Vatican I infallibly defined that this teaching along with all the Church’s other defined teachings must be understood in the same sense (in eodem sensu) and with the same meaning as the Church has always understood it. Here is a page with a compilation of the Church’s teachings on this matter that can help for those interested to read more on what the Church has always taught on this subject: no-salvation-outside-the-church.blogspot.com/
There was an interesting program tonight on EWTN with Fr. Mitch Pacwa and a Dominican Friar who is the head of the Dominican House of Studies in Washington, DC. I can’t recall his name. He was asked a question about Protestant martyrs. His answer was very simple and clear. I think it applies to the Jewish martyrs as well.
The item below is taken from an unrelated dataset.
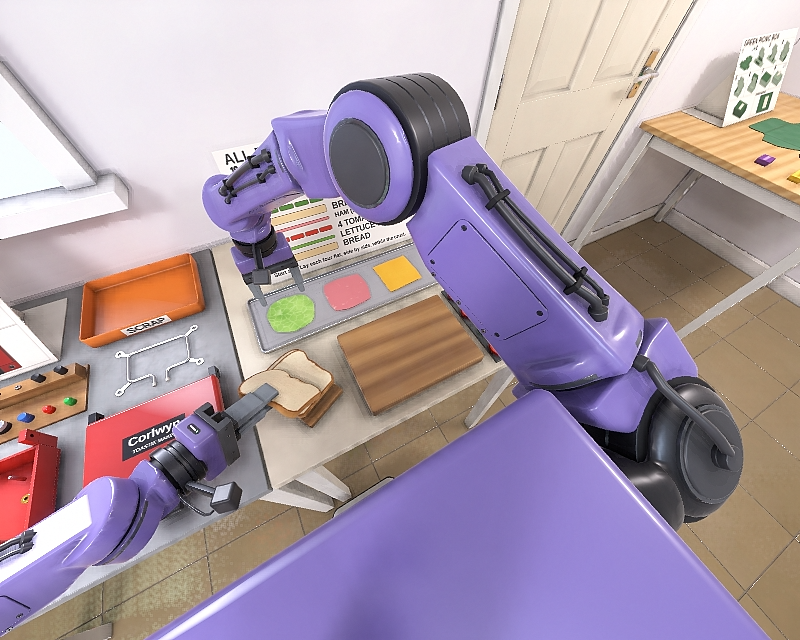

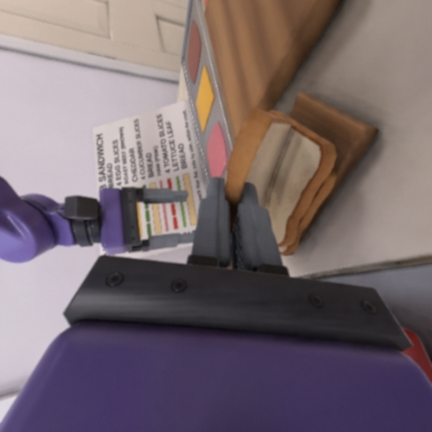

He said that anyone who dies for his faith in God is a martyr and is in heaven.
Perhaps he should read the above infallible teaching that even if they shed their blood in the name of Christ that it will profit them nothing if they are outside the Church.
We don’t have to panic over the souls of Jews being lost, if they are truly living their faith. God will find a way to save them.
Christ taught that there are only “few” who are saved. He said that “many are called” but only “few are chosen.” We know definitively and from the definition of the word itself that “few” means the minority. That blog I posted earlier also has a compilation of the Church’s teachings on few saved as well as the constant understanding of theologians and the doctors of the Church throughout the centuries. If only few are saved, as Christ clearly taught, then we must be concerned not only with the Jews but with everyone. And nowhere in the history of the teachings of the Catholic Church will you find them saying that Jews will be saved in their false faith that denies Christ as long as morality is maintained. At some point, they would have been guilty of a grave sin in their souls and would be lost because they do not have a way to obtain forgiveness for these sins, and we have no revelation that says they can.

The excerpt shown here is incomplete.